Types of Interfaces and Ports

Micael Coutinho,autosarapplicationswc

Interfaces and ports are a vital part of a Software Component's ability to communicate. Learn what they are and how they're used

Previously on Autosar Today, we have talked about events and software components, on three different articles: Types of Software Components (opens in a new tab), Overview of Events (opens in a new tab) and How to Create Arxml for Software Components (opens in a new tab). Today, we take an extra step and discuss how Software Component communication is performed, with a bit of detail.

You may already have learned that the RTE enables the communication between Software Components and also between those components and BSW modules, namely, through something called VFB (Virtual Function Bus).
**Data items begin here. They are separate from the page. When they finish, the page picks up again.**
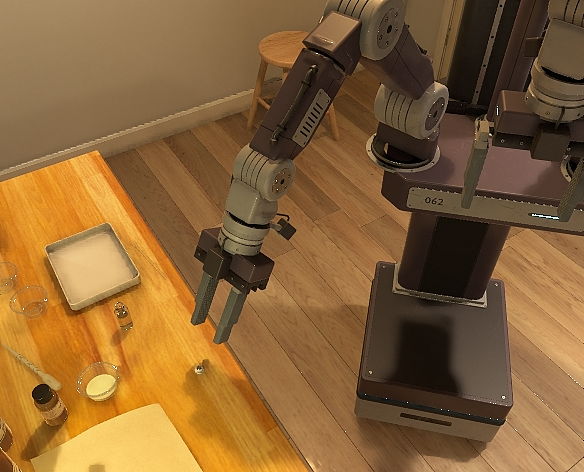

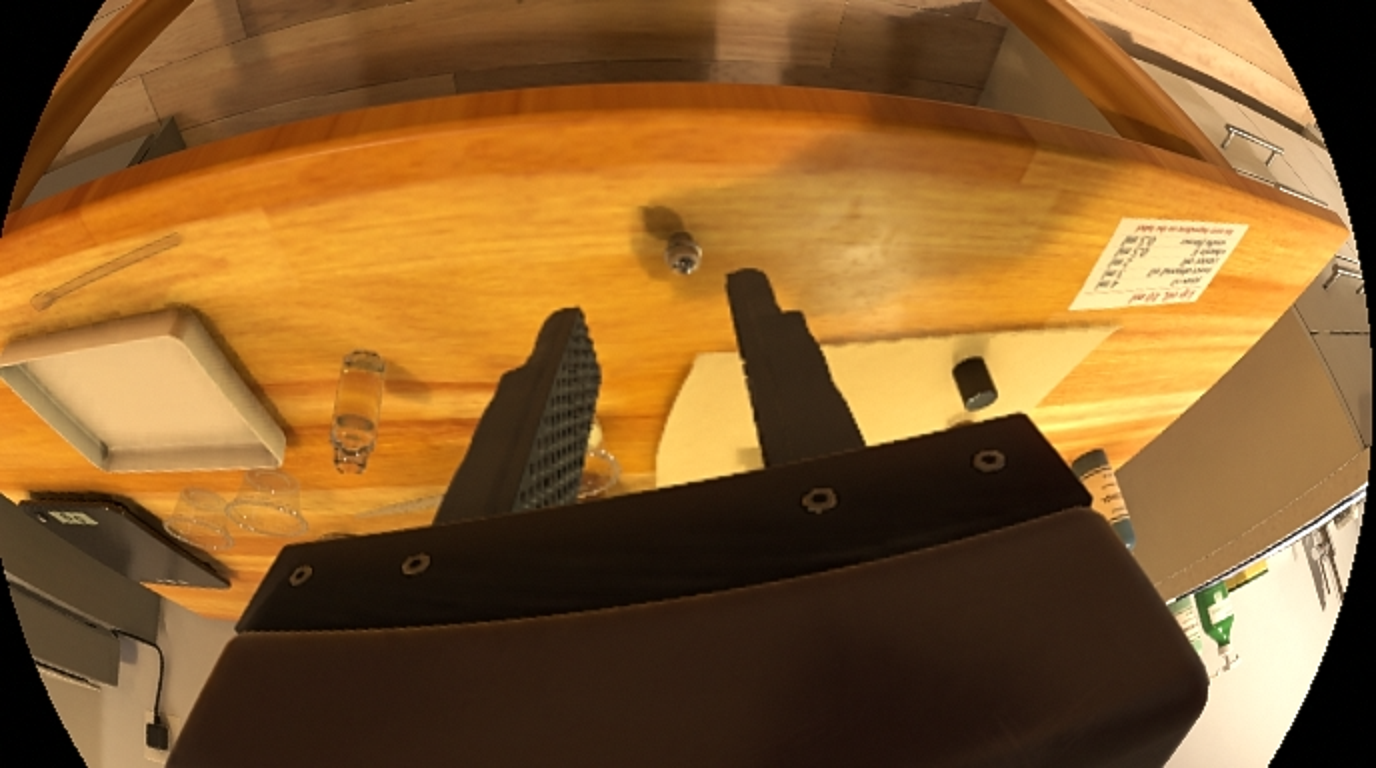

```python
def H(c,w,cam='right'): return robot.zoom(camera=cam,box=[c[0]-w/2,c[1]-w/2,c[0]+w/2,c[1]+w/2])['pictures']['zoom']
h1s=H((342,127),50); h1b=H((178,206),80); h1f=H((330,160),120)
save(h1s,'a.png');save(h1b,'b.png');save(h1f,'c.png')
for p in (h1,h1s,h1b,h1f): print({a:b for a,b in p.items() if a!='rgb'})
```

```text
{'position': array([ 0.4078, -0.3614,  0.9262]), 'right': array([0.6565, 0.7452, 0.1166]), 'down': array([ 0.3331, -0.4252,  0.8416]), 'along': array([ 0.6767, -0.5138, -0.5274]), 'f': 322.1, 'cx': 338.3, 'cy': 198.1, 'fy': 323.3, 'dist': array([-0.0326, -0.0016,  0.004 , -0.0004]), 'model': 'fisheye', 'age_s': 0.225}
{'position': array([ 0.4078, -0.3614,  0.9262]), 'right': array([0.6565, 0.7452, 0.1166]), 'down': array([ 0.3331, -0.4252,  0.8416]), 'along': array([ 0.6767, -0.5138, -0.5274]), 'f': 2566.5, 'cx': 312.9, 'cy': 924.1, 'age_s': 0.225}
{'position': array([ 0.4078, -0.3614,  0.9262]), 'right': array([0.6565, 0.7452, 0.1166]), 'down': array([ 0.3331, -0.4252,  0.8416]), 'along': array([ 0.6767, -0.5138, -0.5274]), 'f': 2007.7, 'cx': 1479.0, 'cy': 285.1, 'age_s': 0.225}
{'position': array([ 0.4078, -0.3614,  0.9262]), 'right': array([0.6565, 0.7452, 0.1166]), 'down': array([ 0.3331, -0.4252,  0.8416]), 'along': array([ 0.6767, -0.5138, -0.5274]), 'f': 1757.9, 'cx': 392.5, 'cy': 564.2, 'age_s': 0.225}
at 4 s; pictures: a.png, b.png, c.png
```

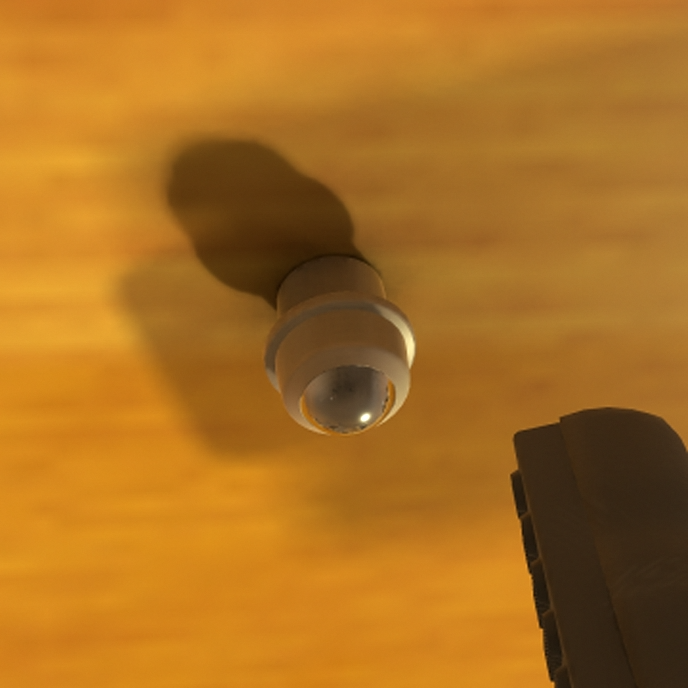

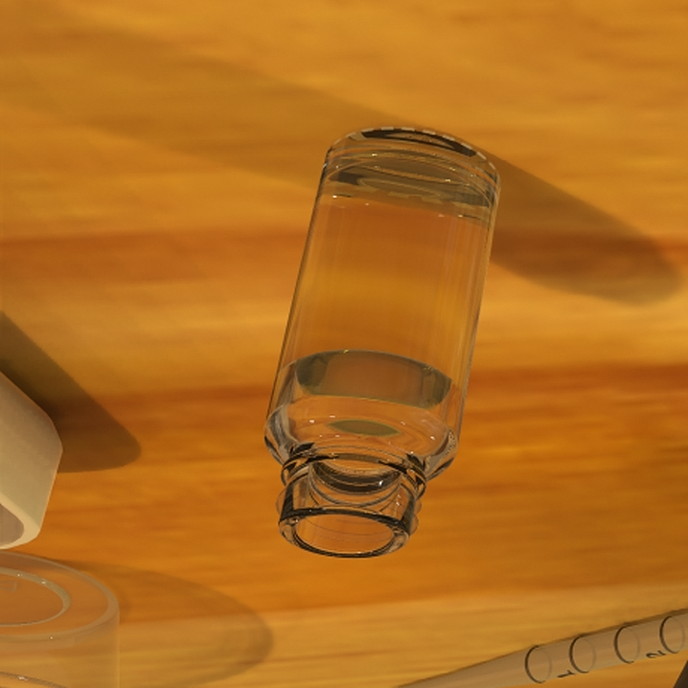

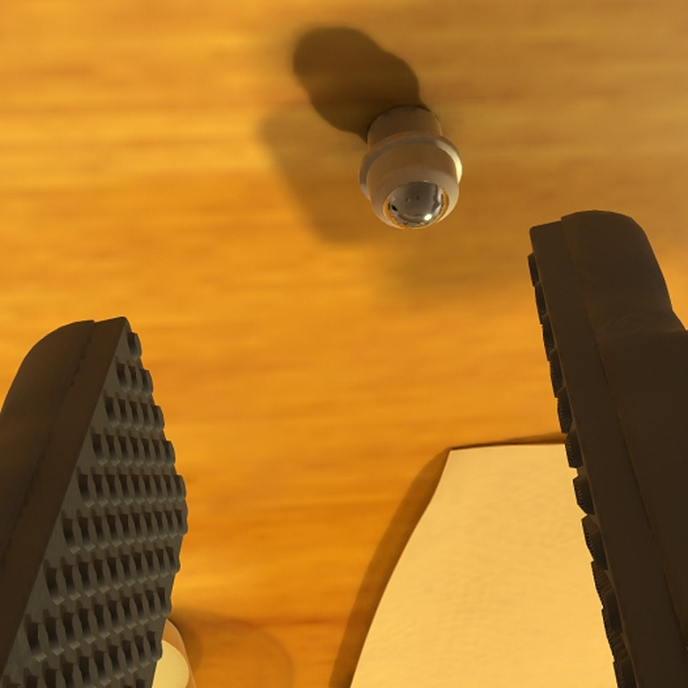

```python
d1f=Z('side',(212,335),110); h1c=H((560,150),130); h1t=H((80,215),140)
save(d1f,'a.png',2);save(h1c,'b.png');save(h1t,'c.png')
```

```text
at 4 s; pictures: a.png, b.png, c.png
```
By definition, it's a bit more than that. Maybe, after this article, it might be worth for you to take a look at the article What is the Autosar Virtual Function Bus (coming soon). It's not the focus of this article to go deeper than the aforementioned definition. Regarding ports and interfaces, a possible way to sum this relationship is: the port is a Sw-C's means of communication with the outside world. Each port is made to connect with its counterpart, on another component (it can either require/be a client or provide/be a server. Depending on the type of port the nomenclature changes, more on that later). An interface, or port interface, describes the data or operation(s) that can be exchanged through a specific port.

Since the port is bound to an interface, their types are bound by name. The particularity of ports is that they have a direction, which we'll specify the naming for each interface. But, in essence, this is an option for how you can declare a port in Arxml:

    <R-PORT-PROTOTYPE>
        <SHORT-NAME>WipgSpdIntlFromHmi</SHORT-NAME>
        <LONG-NAME><L-4 L="EN">Wiping Speed Interval From Hmi</L-4></LONG-NAME>
        <REQUIRED-INTERFACE-TREF
            DEST="SENDER-RECEIVER-INTERFACE">
            WipgSpdIntlReq1
        </REQUIRED-INTERFACE-TREF>
    </R-PORT-PROTOTYPE>

An important thing to keep in mind is, whether you have the interface defined in a single component or in multiple, the interface has to be exactly the same, otherwise your Autosar toolchain will not let you connect both ports. First, let's check the existing types of interfaces for our ports:

    <SENDER-RECEIVER-INTERFACE>
        <SHORT-NAME NAME-PATTERN="{anyName}">WipgSpdIntlReq1</SHORT-NAME>
        <LONG-NAME><L-4 L="EN">Wiping Speed Interval Request</L-4></LONG-NAME>
        <DESC><L-2 L="EN">Requests the interval speed.</L-2></DESC>
        <IS-SERVICE>false</IS-SERVICE>
        <DATA-ELEMENTS>
            <VARIABLE-DATA-PROTOTYPE>
                <SHORT-NAME NAME-PATTERN="{anyName}">Req</SHORT-NAME>
                <TYPE-TREF DEST="APPLICATION-PRIMITIVE-DATA-TYPE"
                BASE="ApplicationDataTypes">WipgSpdIntl1</TYPE-TREF>
            </VARIABLE-DATA-PROTOTYPE>
        </DATA-ELEMENTS>
    </SENDER-RECEIVER-INTERFACE>

You can call the respective API's in your source code to use it on your Software Components:

    Rte_Write
    Rte_Read
    
    Rte_IRead
    Rte_IWrite

    Rte_Send
    Rte_Receive 

The differences between all of them are that in the Read and Write, the RTE accesses the buffer directly, so you always get the latest value, where in the IRead and IWrite, the RTE uses a buffered copy stored before executing the runnable (so a subsequent write while the runnable for reading is in place won't affect the IRead result) and in Send and Receive, the RTE reads from a specific queue.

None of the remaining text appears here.